Of course that's a long way from compelling given that we already have
the isinstance function, but what is attracting me is that these two
ideas...

1. Provide objects (or extend the type name objects) to provide
the abstraction of a set of values of that type, implementing
whatever operations are practical and useful for that
abstraction.

2. Provide properties of objects (including that abstract set of
integers) which act as proxies for the object, but providing
an modified view of that object (including a backward view of a
sequence object, but possibly other things too).

....seem to provide, either alone or in combination, natural solutions
to several problems. For instance, you don't just get the ability to
loop through a range of integers backwards...

for i in integers.ibackwards [:50] :

But equally the ability to iterate through a sequence backwards...

for i in x.ibackwards [:50] :

And basically you are doing the same thing in each case - its just
that the first example slices an abstract sequence as opposed to one
that is physically held in memory.

Please show what a pure python version would look like
(taking UserList as an example).

I didn't use UserList, but I did post example code in the "Comment on
PEP-0322: Reverse Iteration Methods" thread. I wasn't so keen in that
post, but I seem to like the idea again now.
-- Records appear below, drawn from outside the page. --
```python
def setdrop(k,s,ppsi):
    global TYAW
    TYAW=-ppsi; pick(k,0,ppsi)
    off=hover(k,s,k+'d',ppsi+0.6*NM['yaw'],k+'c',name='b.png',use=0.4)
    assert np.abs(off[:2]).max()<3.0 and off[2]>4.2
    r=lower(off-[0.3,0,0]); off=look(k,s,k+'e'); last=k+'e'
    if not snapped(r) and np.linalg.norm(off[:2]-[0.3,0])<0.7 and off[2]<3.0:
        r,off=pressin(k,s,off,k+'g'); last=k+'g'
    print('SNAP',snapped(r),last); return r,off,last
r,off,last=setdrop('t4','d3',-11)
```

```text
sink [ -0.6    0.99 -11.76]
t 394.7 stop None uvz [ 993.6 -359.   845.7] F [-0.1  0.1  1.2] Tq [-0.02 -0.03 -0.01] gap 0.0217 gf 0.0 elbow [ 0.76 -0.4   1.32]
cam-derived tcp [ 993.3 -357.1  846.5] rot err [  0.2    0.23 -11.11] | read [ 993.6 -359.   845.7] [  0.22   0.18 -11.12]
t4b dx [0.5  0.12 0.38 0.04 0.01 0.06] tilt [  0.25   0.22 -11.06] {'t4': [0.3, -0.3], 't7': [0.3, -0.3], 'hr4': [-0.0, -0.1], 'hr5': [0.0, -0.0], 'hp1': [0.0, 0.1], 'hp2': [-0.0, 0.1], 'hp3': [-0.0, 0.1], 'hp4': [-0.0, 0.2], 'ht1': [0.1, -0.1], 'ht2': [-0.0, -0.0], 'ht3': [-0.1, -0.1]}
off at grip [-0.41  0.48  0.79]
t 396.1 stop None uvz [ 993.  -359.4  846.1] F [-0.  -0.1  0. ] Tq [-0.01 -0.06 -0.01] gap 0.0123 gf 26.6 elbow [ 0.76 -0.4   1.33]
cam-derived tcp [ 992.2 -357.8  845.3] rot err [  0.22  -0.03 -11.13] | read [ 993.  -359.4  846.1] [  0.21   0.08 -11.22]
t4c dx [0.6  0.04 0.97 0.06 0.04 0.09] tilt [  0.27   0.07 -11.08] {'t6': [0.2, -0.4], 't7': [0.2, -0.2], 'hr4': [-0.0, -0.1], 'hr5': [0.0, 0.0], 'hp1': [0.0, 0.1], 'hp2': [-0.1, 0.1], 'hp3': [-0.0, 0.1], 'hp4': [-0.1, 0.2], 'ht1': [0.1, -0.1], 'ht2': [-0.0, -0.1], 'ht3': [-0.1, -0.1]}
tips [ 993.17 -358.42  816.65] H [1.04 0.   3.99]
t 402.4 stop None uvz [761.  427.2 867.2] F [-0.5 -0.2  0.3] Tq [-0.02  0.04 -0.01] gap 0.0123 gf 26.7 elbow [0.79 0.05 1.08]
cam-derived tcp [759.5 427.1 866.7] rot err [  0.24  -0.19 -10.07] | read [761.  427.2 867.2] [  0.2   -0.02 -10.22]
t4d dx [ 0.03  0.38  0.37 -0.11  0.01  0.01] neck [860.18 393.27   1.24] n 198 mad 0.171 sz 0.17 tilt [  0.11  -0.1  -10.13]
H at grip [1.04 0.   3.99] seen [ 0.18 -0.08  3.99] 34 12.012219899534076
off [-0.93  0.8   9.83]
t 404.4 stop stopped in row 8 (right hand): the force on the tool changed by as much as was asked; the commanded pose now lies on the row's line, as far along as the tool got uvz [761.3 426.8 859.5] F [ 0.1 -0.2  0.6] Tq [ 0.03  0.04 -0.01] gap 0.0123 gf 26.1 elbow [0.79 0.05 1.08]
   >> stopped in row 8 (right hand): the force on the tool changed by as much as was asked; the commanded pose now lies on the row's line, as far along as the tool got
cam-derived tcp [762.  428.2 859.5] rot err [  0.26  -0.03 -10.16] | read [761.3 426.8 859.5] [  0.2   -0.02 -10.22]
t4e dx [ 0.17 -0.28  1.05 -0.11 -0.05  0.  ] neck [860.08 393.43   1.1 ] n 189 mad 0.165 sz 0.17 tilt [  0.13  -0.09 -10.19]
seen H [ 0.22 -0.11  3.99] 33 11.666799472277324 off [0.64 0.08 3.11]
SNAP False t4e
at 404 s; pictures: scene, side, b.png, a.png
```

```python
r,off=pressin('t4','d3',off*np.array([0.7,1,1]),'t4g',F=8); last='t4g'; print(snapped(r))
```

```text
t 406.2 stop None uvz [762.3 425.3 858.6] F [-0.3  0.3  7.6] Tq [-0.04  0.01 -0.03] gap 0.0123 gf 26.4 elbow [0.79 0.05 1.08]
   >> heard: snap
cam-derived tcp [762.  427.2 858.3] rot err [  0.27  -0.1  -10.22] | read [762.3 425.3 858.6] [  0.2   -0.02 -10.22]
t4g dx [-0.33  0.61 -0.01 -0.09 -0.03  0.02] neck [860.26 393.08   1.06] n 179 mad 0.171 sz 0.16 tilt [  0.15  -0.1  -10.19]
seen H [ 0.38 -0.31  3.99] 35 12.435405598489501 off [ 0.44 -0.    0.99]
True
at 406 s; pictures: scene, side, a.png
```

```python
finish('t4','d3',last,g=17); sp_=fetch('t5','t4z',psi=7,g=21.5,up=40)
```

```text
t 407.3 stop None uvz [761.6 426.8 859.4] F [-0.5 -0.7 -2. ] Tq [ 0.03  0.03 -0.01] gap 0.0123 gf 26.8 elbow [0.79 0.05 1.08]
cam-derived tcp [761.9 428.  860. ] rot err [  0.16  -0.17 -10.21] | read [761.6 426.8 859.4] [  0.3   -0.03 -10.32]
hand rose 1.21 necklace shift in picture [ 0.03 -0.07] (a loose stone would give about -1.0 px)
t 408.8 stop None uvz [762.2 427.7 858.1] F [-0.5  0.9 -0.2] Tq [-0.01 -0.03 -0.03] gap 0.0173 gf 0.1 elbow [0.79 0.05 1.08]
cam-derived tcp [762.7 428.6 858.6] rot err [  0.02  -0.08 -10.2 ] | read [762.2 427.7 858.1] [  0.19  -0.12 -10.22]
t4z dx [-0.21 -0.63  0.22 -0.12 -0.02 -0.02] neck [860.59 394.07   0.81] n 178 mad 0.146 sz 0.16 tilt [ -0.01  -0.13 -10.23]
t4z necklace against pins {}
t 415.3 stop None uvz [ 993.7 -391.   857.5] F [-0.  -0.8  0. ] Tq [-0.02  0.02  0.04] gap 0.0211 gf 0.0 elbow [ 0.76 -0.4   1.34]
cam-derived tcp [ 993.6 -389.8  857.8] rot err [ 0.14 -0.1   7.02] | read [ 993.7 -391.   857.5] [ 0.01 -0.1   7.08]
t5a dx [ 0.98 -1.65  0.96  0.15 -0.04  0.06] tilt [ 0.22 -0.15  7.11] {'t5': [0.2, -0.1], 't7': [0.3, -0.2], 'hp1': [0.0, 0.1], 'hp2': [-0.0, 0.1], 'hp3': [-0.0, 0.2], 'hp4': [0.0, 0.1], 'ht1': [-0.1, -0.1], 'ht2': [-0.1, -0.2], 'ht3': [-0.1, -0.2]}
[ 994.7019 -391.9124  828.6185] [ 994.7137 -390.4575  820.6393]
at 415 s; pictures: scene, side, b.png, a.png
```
The point is that enumerate will starting numbering from zero
for the last item:

Yes - I wasn't thinking straight, sorry about that. Just to put a
thought in based on those two ideas above, though, how about...

x=["a", "b", "c"]
print x.enumerated [(0, "a"), (1, "b"), (2, "c")]
print x.backwards.enumerated [(0, "c"), (1, "b"), (2, "c")]
print x.enumerated.backwards

[(2, "c"), (1, "b"), (0, "c")]

'enumerated' need not create the list or iterator immediately - again,
it returns a proxy which implements the modified behaviour. Having a
proxy to a proxy gives IMO quite a neat solution.